Brenner M, Kafie F E, Huh J, Yoong B, Budd M, Chen J C, Waite T A, Mukai D, Wang N S, McKenna R, Fischel R, Gelb A, Wilson A F, Berns M W
Pulmonary and Critical Care Medicine, University of California Irvine Medical Center, Orange 92668, USA.
J Invest Surg. 1998 Jul-Aug;11(4):281-8. doi: 10.3109/08941939809032203.

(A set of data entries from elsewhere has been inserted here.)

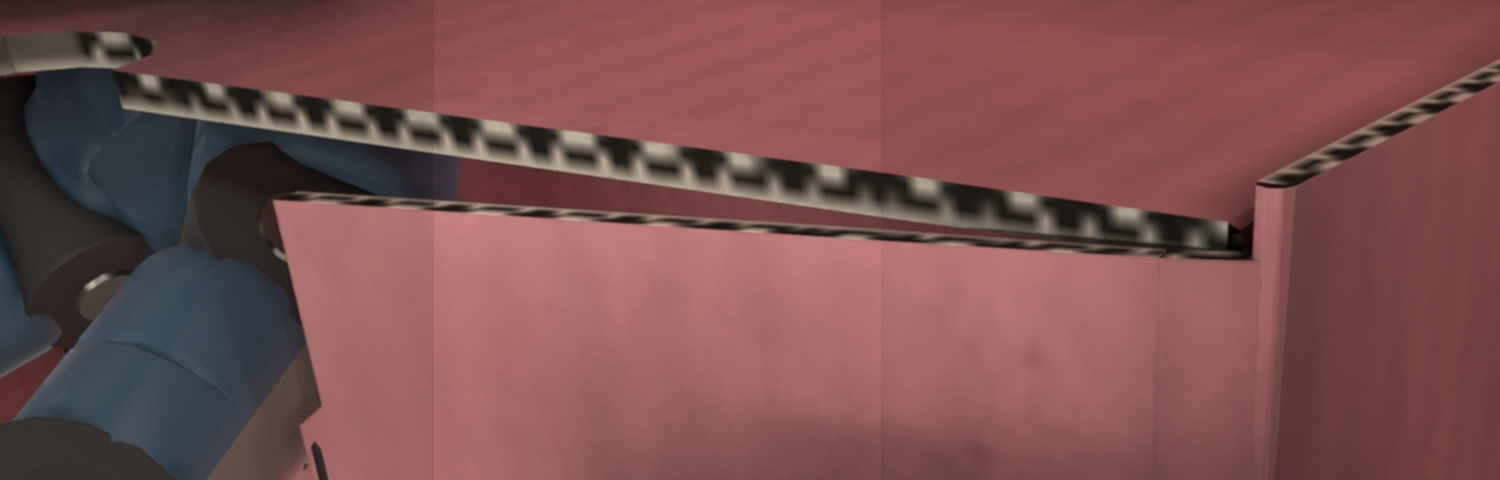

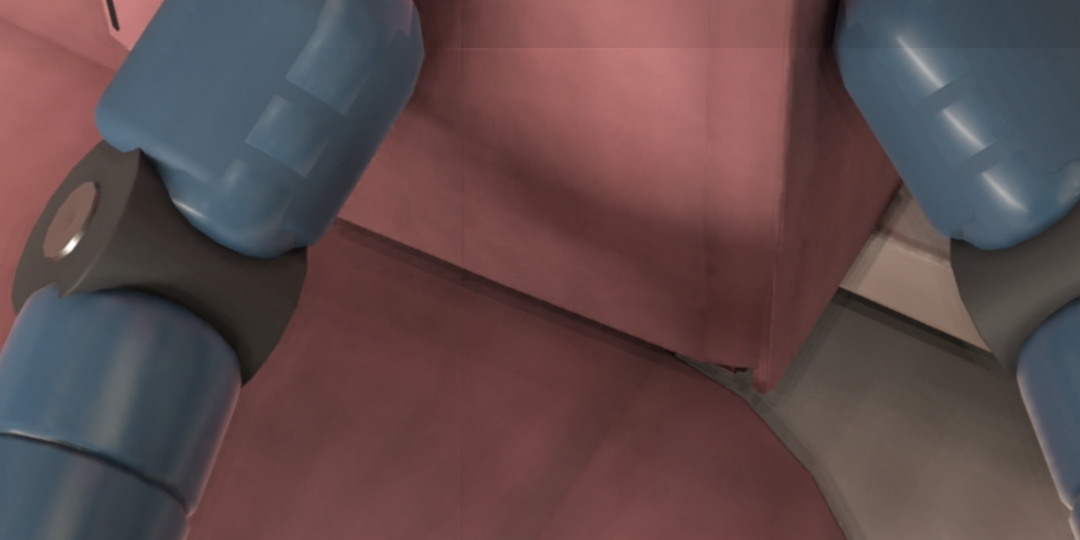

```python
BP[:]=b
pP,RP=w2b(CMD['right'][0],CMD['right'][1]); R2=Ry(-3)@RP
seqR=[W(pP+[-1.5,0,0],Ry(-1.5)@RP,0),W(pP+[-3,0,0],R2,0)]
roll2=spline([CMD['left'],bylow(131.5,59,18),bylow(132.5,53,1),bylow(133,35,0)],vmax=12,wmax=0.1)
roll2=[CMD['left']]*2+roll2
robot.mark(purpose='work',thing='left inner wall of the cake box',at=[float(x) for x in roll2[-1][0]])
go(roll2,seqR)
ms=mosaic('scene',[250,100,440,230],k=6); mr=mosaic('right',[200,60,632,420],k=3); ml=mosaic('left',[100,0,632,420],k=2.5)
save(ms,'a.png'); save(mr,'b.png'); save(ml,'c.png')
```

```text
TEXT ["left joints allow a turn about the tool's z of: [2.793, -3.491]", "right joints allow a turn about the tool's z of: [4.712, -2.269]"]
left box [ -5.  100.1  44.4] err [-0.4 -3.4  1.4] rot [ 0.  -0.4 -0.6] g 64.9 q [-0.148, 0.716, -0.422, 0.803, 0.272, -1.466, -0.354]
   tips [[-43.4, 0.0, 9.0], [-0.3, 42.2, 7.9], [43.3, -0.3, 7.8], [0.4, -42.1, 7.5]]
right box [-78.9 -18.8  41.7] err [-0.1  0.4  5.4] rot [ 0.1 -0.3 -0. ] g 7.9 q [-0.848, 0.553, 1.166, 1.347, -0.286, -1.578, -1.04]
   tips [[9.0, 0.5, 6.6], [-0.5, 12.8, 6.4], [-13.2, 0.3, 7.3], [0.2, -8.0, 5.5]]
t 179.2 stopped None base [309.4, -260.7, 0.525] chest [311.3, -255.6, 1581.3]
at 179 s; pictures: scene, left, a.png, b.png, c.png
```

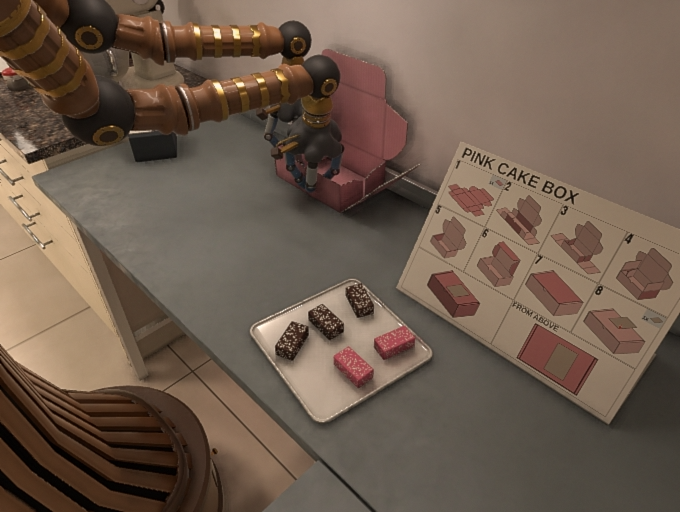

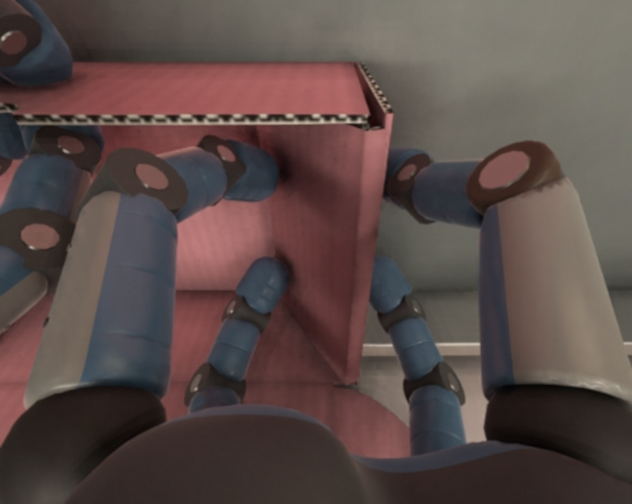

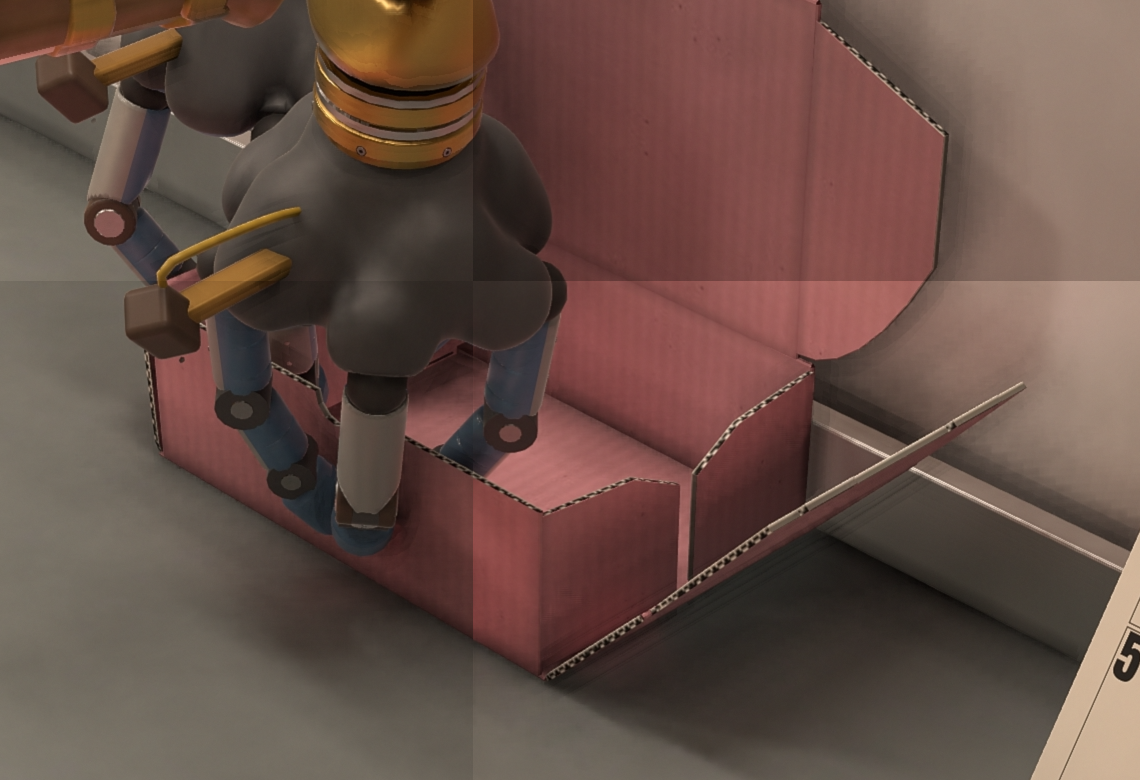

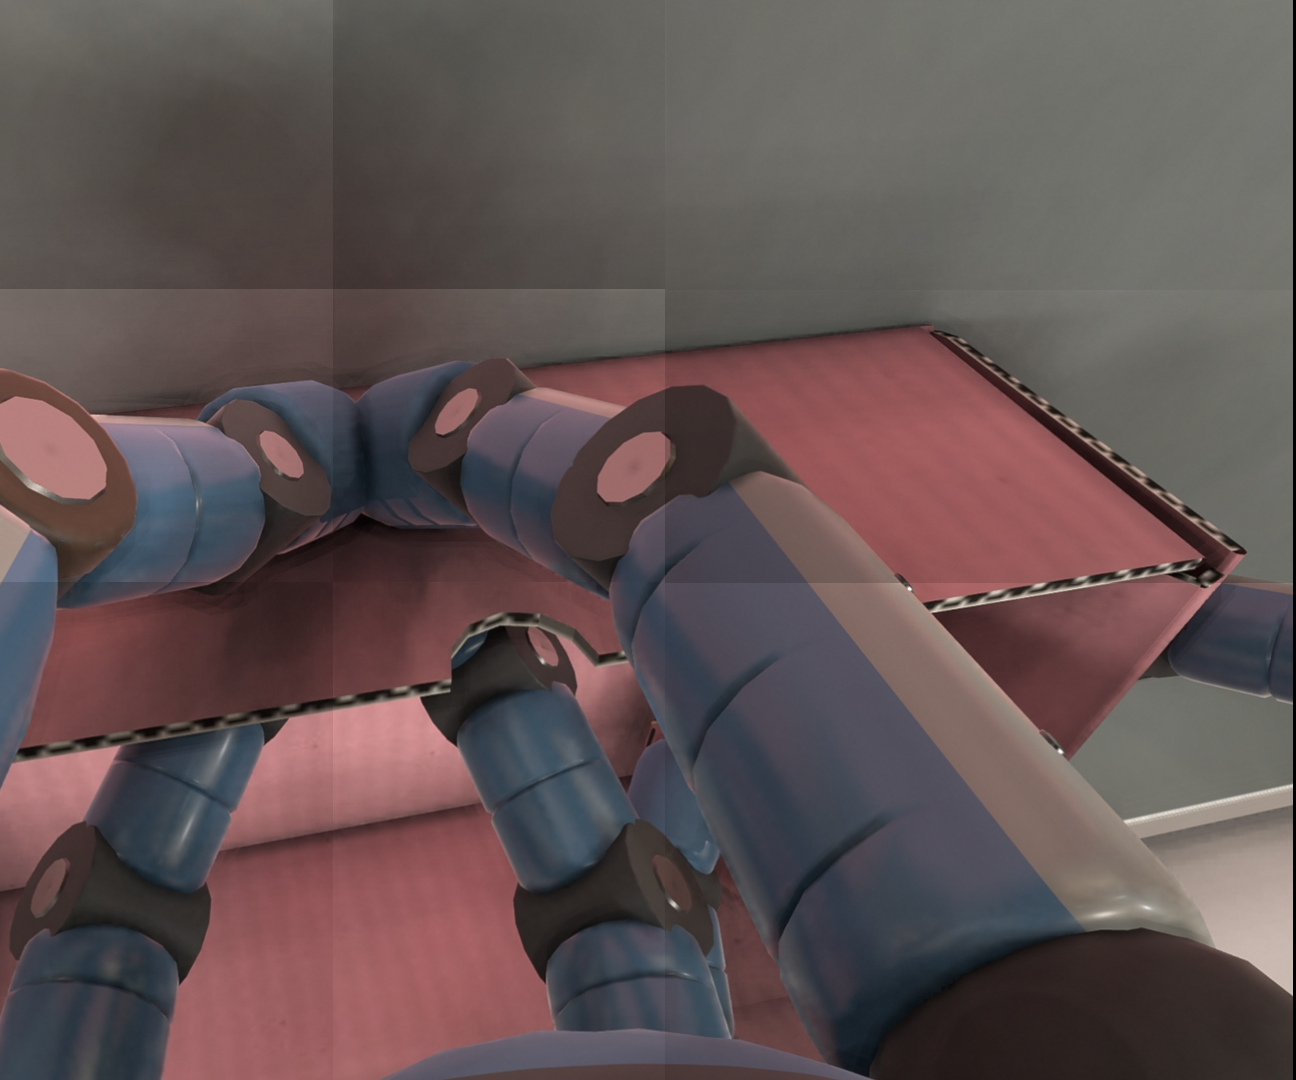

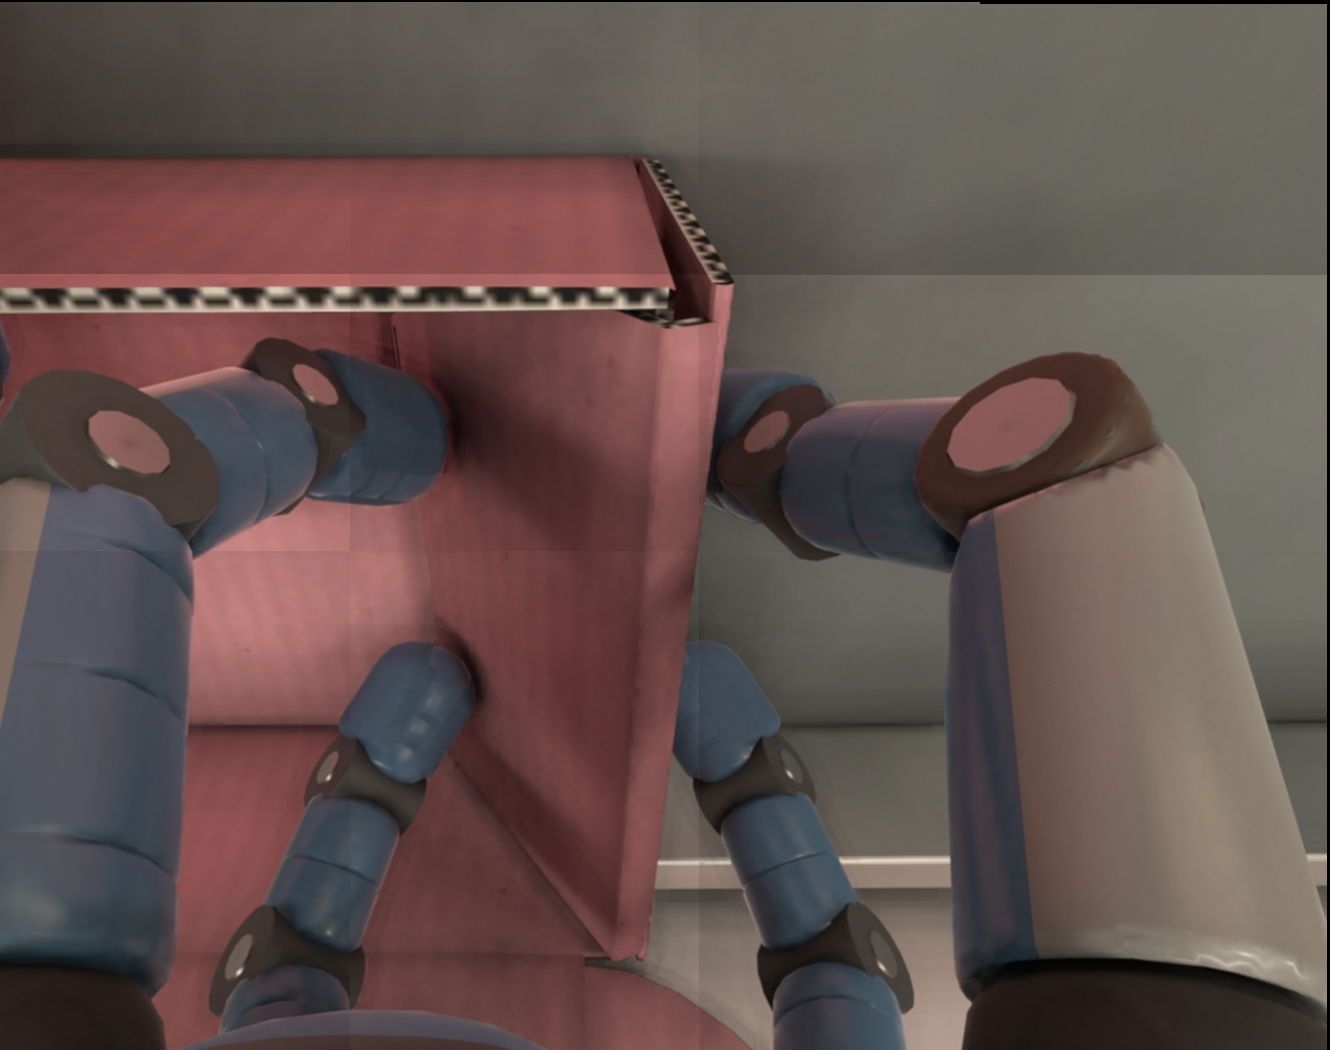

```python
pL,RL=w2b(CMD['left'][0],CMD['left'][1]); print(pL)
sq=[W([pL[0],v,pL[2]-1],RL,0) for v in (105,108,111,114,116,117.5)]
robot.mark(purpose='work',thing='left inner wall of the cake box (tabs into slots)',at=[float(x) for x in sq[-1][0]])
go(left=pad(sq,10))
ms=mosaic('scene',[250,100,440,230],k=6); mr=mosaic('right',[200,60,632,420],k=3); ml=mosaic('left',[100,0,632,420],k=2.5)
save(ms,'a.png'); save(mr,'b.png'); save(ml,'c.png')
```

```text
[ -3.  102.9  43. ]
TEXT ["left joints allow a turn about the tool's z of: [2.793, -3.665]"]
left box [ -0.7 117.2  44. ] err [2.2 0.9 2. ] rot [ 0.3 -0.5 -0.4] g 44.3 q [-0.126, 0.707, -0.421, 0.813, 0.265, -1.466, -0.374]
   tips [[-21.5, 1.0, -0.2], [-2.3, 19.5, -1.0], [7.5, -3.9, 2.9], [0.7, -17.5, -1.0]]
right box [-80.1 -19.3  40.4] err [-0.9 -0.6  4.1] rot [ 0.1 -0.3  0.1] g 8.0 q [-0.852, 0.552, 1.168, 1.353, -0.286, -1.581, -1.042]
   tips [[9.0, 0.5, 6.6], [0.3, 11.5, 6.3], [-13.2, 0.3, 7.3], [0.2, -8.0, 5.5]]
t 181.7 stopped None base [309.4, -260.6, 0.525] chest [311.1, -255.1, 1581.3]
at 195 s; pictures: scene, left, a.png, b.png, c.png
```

Clinical use of staple lung volume reduction surgery (LVRS) has proliferated for treatment of emphysema despite limited data regarding efficacy or optimal techniques. Recent studies in animal models of obstructive lung disease describe the decrease in lung compliance and increase in airway support as mechanisms of an improvement in pulmonary functions analogous to human data. We describe contrasting results in an animal model of bullous lung disease with a mixed but predominantly restrictive pattern of lung disease. Mixed restrictive and bullous lung disease was induced in 17 New Zealand white rabbits with i.v. Sephadex beads and endotracheally instilled carrageenan. Unilateral stapled lung volume reduction surgery was performed at 5 weeks postinduction of emphysema on the right lower lobe by lateral thoracotomy using a pediatric stapler. Static trans-pleural pressures were measured at 60, 40, and 20 cm3 inflation at preinduction (baseline), pre- and postoperatively, and 1 week postoperatively in anesthetized animals. Lungs were then harvested en bloc and examined histopathologically. The effects of volume reduction surgery on static lung compliance, lung conductance, and forced expiratory flows (FEF) were assessed. Five weeks after induction of lung disease, the animals had no significant change in static compliance and forced expiratory volume in 0.5 s (FEV0.5) or lung conductance compared to baseline. Immediately following LVRS, the animals showed a significant decrease in static compliance, FEV0.5, and conductance. One week postoperatively, compliance increased to approximately baseline levels along with a slight increase in FEFs and conductance toward preoperative levels. Histology examination revealed restrictive and bullous lung disease. Thus, we have demonstrated the feasibility of using an animal model for evaluation of volume reduction therapy for restrictive-obstructive lung disease. Physiologically, this model showed decrease conductance and decreased forced expiratory flows following lung volume reduction despite increased recoil. This is in contrast to increased conductance and flows seen in humans with severe emphysema following surgery and suggests that current criteria excluding patients with a significant restrictive component to their lung disease from LVRS surgery may be justified.
尽管关于疗效或最佳技术的数据有限,但吻合器肺减容手术(LVRS)在临床上已广泛用于治疗肺气肿。最近在阻塞性肺病动物模型中的研究表明,肺顺应性降低和气道支撑增加是肺功能改善的机制,这与人类数据相似。我们描述了在以混合性但主要为限制性肺病模式的大疱性肺病动物模型中得出的对比结果。通过静脉注射葡聚糖凝胶珠和气管内注入角叉菜胶,在17只新西兰白兔中诱发混合性限制性和大疱性肺病。在肺气肿诱导后5周,通过小儿吻合器经侧胸壁切开术对右下叶进行单侧吻合器肺减容手术。在麻醉动物的诱导前(基线)、术前和术后以及术后1周,分别在充气量为60、40和20 cm3时测量静态跨胸膜压力。然后将肺整体切除并进行组织病理学检查。评估了减容手术对静态肺顺应性、肺传导率和用力呼气流量(FEF)的影响。在肺病诱导5周后,与基线相比,动物的静态顺应性、0.5秒用力呼气量(FEV0.5)或肺传导率无显著变化。LVRS术后即刻,动物的静态顺应性、FEV0.5和传导率显著降低。术后1周,顺应性增加至接近基线水平,同时FEF和传导率略有增加,趋向术前水平。组织学检查显示为限制性和大疱性肺病。因此,我们证明了使用动物模型评估限制性 - 阻塞性肺病减容治疗的可行性。在生理上,该模型显示肺减容后传导率降低和用力呼气流量减少,尽管回缩增加。这与严重肺气肿患者术后观察到的传导率和流量增加形成对比,表明目前将有显著限制性成分的肺病患者排除在LVRS手术之外的标准可能是合理的。